Top-tier US-based investment bank Goldman Sachs is reportedly planning for a push in the derivatives market, via onboarding a few of its own into FTX.US crypto derivatives services.
Specifically, Goldman Sachs has reportedly holding discussions with FTX regarding regulatory and public listing assistance, as well as working towards its expansion into the introduction of crypto derivatives, via utilizing a few of its self-developed derivatives tools and services.
FTX.US – the division in America of international crypto exchange FTX – is reportedly having plans down its pipelint to roll out brokerage offerings for its derivatives services at the moment.
This development would reportedly pave the way for the crypto exchange to deal with collateral and margin requirements internally, instead of needing the help on “futures commission merchants” (FCMs).
“We have multiple FCMs already committed to integrating technologically with the exchange. There are several large ones you can probably name.” FTX.US president Brett Harrison additionally remarked.
The U.S. Commodity Futures Trading Commission (CFTC) has reportedly opened up to receive remarks from the public regarding the requested changes from the crypto exchange. The chief regulatory body also shares a belief that FTX’s proposal warrants scrutiny since it would result in a monopoly by large investment banks like Goldman.

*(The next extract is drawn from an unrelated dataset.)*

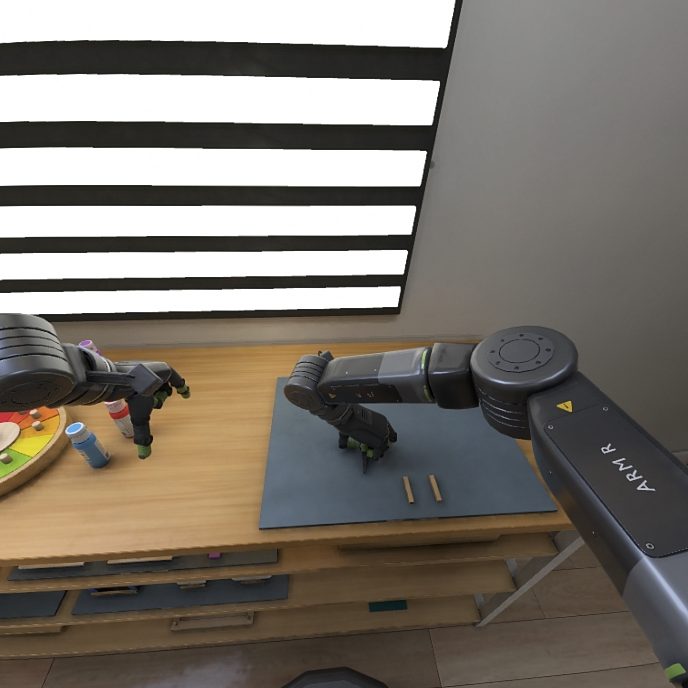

As revealed by individuals that learned of the details of the situation, the integration of Goldman Sachs derivatives services would provide “trading futures directly, introducing clients and acting as an on-ramp to the exchange, or providing capital top-ups for clients.”
Per FTX previous argument, an integrated brokerage model would offer assistance in amplifying the stability and freedom level of the market. In a recent roundtable talk held with the CFTC, CEO Sam Bankman-Fried fielded a few inquiries related to crypto derivatives and FTX’s proposal to integrate its own FCM.